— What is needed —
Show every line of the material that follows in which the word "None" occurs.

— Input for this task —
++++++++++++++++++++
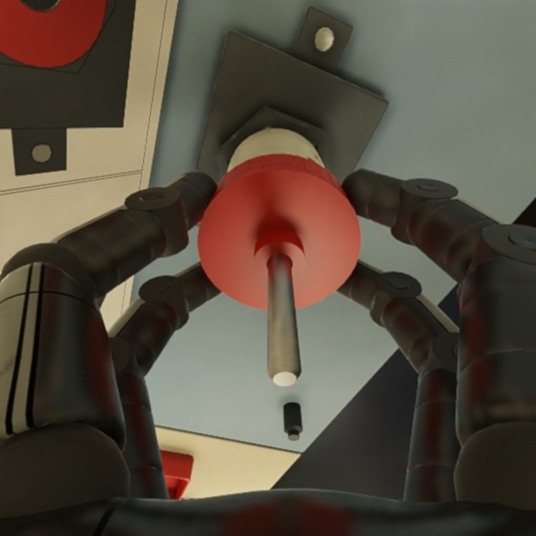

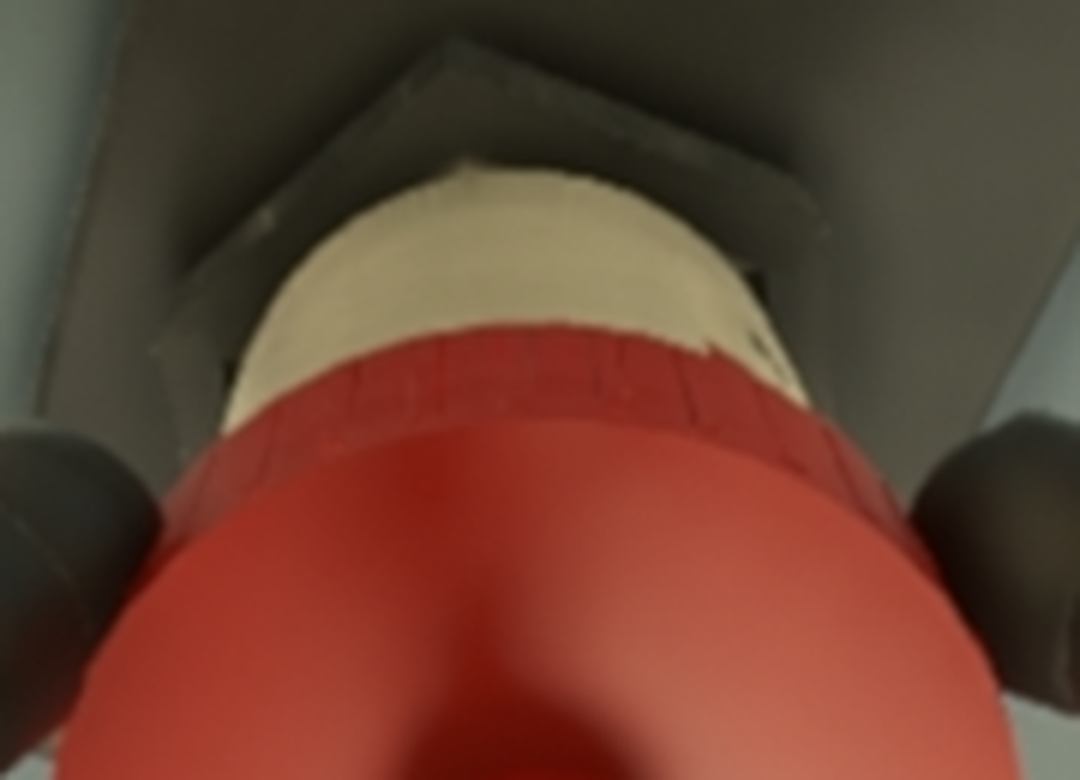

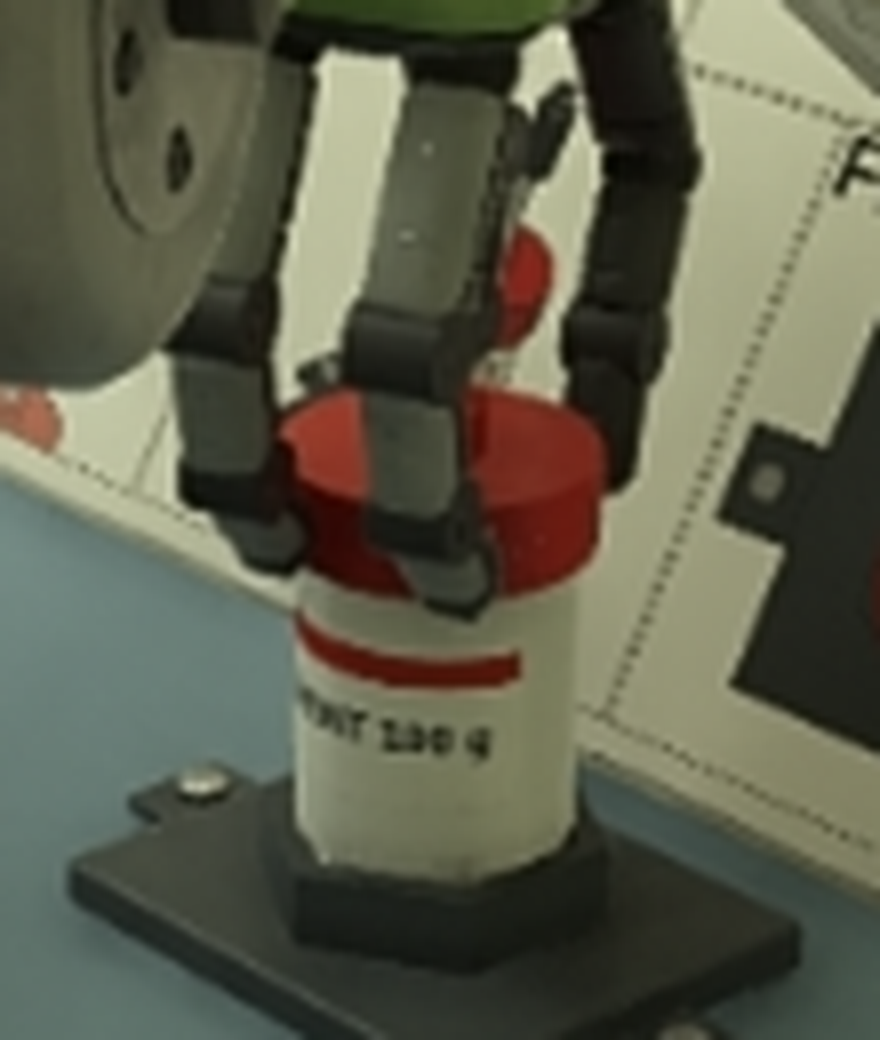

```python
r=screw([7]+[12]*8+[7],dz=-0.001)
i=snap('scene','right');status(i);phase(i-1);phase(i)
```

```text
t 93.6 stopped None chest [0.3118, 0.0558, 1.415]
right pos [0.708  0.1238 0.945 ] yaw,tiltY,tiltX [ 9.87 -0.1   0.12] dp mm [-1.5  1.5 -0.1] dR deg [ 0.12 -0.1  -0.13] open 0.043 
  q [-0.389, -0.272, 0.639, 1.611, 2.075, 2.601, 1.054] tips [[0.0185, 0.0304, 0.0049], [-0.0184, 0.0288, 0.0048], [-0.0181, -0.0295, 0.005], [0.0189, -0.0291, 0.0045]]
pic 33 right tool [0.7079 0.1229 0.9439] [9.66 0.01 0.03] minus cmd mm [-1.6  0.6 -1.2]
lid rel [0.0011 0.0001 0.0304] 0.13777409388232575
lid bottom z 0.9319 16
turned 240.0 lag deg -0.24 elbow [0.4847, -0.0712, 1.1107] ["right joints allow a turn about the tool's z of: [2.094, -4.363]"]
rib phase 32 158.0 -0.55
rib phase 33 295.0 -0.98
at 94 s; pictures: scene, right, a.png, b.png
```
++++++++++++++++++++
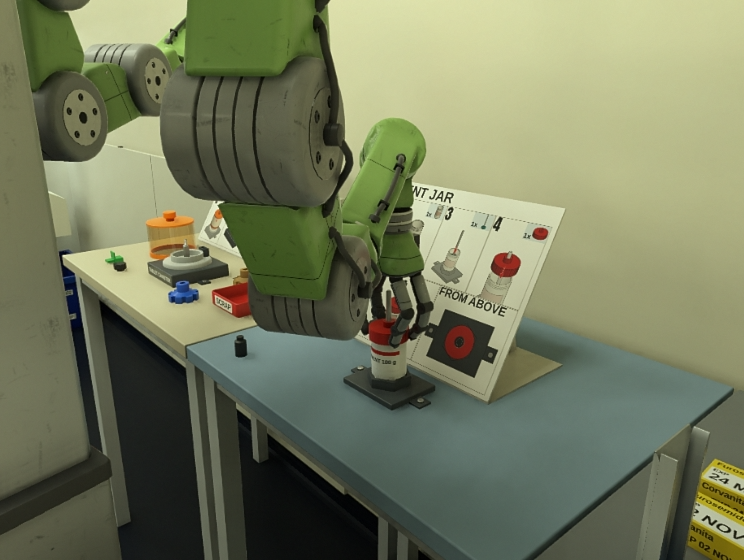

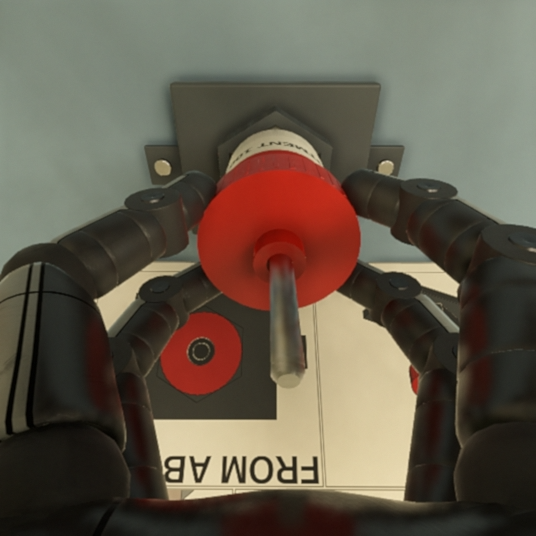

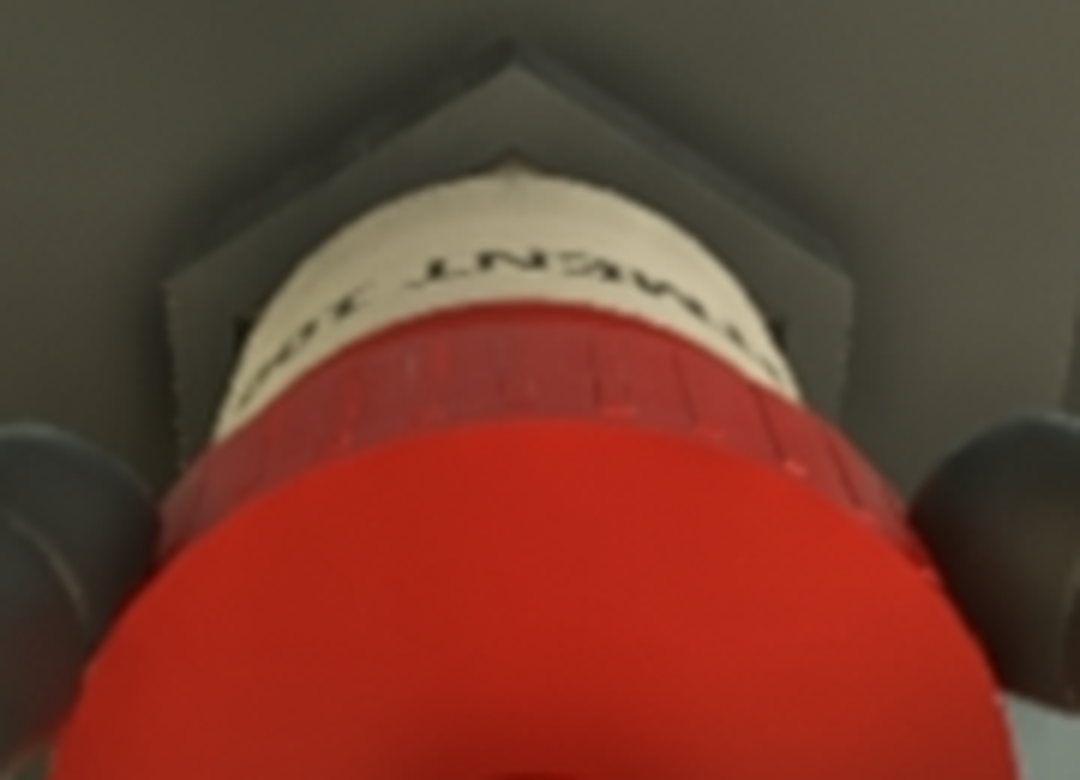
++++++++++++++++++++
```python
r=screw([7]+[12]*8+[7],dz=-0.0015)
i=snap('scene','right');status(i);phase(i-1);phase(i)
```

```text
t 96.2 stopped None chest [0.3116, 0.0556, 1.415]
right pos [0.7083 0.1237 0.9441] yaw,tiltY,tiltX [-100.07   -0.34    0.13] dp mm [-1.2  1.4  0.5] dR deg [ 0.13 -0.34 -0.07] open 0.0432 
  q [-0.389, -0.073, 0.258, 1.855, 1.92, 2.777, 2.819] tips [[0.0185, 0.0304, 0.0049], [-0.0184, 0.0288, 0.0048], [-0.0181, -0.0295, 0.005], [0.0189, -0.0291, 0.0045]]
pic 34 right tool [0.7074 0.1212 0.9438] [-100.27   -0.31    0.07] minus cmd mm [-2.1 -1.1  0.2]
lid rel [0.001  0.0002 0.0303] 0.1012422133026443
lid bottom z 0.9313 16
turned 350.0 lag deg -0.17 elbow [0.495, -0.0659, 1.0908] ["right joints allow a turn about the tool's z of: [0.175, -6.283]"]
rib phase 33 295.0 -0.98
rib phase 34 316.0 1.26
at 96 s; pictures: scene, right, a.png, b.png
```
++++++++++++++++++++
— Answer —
t 93.6 stopped None chest [0.3118, 0.0558, 1.415]
t 96.2 stopped None chest [0.3116, 0.0556, 1.415]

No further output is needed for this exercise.